The state legislature regularly assigns research reports of this kind to various corners of the state bureaucracy — and, as CalMatters has reported before, the state bureaucracy regularly blows past its assigned deadlines. 

But the single-stair analysis has garnered considerable interest outside of Sacramento.

Current rules in California (with the one, recent exception of Culver City) require apartment buildings higher than three stories to have at least two staircases connected by a hallway. 

The Legislature was clearly interested in raising that height limit when it ordered the report in the first place.

“Many European countries allow buildings with single staircases and have better records on fire safety than the United States,” said Assemblymember Alex Lee, a Milpitas Democrat, urging a “yes” vote on his bill in the summer of 2023. “I believe having the Fire Marshal conduct the study will start the conversation about leveraging existing fire and emergency response technologies and strategies to maximize housing projects.” 

Local fire marshals, fire chiefs and fire fighting unions have, by and large, opposed easing staircase requirements in the building code wherever they’ve been proposed. 

The final report is likely to disappoint either those organized fire services, a politically powerful constituency, or “Yes In My Backyard” advocates that have found an ally in Gov. Gavin Newsom. 

A draft version of the report circulated among stakeholders in late October included a half-hearted endorsement of a change to the state building code. If the State Fire Marshal recommends new policy, the draft reads, the change should only be from a three-story maximum up to four. Any new four story single-stair structures should also be restricted in size and abide by a number of other added safety-oriented restrictions, the report added.

Culver City, west of downtown Los Angeles, passed a single-stair ordinance last year to nix the second-stair requirement in certain apartment buildings up to six stories. Six stories is also the cut-off in the four other jurisdictions that go above three: New York City, Seattle, Honolulu and Portland, Oregon.

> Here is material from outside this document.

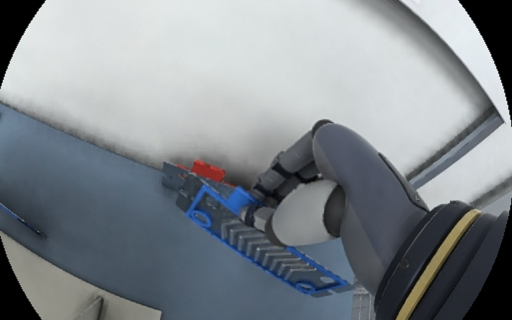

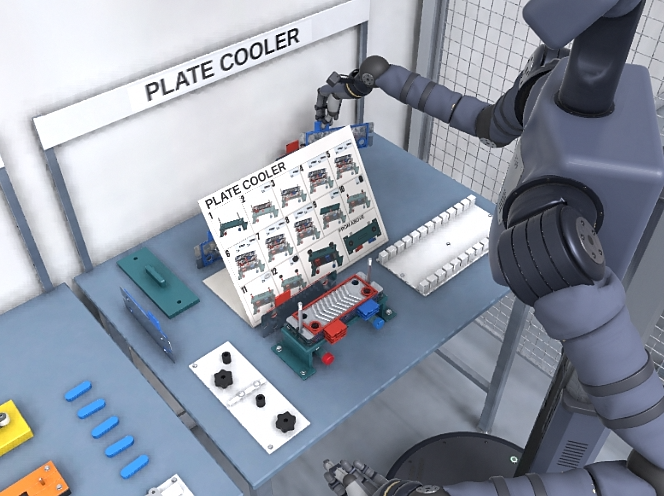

The draft report, which is not final, also went out of its way to emphasize “the near unanimous feedback from California Fire Departments who are opposed to permitting single-exit stairway construction … greater than 3 stories.”

Whenever it is finalized and published, the report won’t have the force of law. But should state legislators opt to take up the issue in the future, its final recommendations are likely to carry weight with undecided lawmakers.